Abstract

This paper examines the capacity investment decisions of a processor that uses a commodity input to produce both a commodity output and a by-product in the context of agricultural industries. We employ a multiperiod model to study the optimal one-time processing and (output) storage capacity investment decisions—in addition to the periodic processing and inventory decisions—when both input and output spot prices as well as production yield are uncertain. We characterize the optimal decisions and perform sensitivity analysis to investigate how spot price uncertainty affects the processor’s optimal capacity and profitability.

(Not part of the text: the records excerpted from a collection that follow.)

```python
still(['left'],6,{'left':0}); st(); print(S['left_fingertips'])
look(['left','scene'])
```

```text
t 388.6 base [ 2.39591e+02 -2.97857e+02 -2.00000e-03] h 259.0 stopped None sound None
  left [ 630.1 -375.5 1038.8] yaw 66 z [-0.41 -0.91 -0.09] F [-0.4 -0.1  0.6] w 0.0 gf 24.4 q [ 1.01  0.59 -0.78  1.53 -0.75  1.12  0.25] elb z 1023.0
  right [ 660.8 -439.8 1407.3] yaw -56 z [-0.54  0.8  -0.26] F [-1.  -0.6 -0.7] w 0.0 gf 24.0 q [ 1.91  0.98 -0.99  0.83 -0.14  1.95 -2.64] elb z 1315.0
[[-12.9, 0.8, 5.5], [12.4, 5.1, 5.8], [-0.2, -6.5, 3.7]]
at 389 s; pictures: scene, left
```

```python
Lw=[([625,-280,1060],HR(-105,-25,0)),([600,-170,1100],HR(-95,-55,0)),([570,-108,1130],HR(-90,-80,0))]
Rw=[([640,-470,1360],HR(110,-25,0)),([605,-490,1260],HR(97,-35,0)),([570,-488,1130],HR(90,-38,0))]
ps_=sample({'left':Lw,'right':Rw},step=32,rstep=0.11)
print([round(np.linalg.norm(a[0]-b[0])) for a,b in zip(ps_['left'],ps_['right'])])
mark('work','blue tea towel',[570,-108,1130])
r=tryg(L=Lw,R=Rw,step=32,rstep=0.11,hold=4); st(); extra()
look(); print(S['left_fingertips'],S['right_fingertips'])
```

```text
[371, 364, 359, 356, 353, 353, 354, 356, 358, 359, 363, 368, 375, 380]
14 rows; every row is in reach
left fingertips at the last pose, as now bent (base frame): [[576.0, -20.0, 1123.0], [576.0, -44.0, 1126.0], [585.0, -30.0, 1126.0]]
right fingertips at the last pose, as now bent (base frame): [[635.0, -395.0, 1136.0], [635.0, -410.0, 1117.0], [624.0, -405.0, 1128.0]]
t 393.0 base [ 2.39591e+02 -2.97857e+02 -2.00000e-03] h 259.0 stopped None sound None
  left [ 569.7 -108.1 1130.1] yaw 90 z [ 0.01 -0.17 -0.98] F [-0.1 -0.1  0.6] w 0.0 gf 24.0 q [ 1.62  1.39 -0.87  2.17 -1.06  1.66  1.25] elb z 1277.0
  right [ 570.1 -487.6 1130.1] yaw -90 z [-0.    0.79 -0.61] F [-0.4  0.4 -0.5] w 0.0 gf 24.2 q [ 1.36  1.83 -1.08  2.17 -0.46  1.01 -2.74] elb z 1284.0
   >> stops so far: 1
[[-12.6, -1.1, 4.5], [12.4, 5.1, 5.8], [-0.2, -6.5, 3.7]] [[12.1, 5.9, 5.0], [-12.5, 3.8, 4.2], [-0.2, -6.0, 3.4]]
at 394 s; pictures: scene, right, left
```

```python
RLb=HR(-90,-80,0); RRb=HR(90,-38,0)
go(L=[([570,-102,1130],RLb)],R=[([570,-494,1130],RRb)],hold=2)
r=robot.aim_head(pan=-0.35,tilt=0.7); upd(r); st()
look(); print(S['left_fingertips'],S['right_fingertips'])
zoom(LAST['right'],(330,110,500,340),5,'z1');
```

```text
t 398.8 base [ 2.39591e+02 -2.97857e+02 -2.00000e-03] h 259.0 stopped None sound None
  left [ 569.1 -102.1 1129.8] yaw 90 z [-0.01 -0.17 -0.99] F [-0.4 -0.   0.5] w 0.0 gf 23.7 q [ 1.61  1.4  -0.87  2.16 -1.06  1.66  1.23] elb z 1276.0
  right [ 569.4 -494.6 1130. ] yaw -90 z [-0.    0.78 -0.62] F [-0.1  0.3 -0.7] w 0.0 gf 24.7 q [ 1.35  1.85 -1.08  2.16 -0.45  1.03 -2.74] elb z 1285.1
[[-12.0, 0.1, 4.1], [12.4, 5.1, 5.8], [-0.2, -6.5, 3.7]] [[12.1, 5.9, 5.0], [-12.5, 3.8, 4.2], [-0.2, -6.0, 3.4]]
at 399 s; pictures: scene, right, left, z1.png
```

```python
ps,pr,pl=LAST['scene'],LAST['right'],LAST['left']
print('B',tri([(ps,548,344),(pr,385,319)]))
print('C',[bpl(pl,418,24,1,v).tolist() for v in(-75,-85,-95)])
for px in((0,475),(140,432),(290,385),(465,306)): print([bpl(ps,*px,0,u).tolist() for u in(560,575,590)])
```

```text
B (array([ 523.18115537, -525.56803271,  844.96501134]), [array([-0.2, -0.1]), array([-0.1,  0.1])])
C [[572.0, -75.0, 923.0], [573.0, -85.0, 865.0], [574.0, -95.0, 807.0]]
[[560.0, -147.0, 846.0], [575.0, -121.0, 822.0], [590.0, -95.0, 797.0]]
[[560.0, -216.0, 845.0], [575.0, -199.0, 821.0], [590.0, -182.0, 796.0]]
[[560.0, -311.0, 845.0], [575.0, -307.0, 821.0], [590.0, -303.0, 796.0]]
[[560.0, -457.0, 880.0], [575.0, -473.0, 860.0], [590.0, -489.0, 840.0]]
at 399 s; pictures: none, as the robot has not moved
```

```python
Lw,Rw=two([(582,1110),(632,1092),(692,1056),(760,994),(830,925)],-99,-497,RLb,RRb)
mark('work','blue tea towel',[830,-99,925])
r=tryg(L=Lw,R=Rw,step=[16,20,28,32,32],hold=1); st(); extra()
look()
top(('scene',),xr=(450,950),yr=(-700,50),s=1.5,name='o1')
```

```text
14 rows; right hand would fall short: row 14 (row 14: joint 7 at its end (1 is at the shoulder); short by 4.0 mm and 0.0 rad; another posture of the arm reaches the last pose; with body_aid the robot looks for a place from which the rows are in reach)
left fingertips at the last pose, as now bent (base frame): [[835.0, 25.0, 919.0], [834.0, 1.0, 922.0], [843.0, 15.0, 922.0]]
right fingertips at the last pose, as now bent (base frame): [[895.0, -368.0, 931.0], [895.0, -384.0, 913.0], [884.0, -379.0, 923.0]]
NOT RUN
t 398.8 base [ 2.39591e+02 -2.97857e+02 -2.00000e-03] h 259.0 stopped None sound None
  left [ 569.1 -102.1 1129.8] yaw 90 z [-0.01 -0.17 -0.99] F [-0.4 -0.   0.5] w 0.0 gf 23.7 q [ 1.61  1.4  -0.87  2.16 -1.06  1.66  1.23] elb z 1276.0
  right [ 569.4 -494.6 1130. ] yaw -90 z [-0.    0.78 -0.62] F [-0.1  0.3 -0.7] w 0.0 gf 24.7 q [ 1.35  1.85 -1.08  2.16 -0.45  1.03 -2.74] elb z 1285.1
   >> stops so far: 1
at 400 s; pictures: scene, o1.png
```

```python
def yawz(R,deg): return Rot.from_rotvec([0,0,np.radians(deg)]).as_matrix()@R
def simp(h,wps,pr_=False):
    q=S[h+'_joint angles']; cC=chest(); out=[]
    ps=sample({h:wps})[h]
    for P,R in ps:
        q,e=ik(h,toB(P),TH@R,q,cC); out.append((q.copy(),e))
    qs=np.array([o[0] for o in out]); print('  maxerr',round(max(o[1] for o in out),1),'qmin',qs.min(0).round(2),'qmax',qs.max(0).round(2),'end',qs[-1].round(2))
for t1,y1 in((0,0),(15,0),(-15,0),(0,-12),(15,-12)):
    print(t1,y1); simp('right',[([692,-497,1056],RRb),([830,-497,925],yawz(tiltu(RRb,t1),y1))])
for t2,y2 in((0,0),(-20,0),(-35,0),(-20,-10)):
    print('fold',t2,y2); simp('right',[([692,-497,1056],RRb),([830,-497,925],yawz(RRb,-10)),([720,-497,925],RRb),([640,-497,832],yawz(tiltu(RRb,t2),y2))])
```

Using a calibration based on the palm industry, we study (both numerically and analytically) the performance of a variety of heuristic capacity investment policies that can be used in practice. We find that if the yield uncertainty is ignored in capacity planning, then basing those plans on the average yield is preferable to basing them (as often occurs in practice) on the maximum yield. However, planning based on the average yield performs well only when the relative (processing-to-storage) capacity investment cost is high; otherwise, it leads to a significant loss of profit. We also find that ignoring spot price uncertainty in capacity planning results in a relatively small profit loss. In contrast, ignoring by-product revenue—which constitutes a small portion of total revenues—during capacity planning substantially reduces the processor’s profit. The online appendix is available at https://doi.org/10.1287/msom.2017.0624 .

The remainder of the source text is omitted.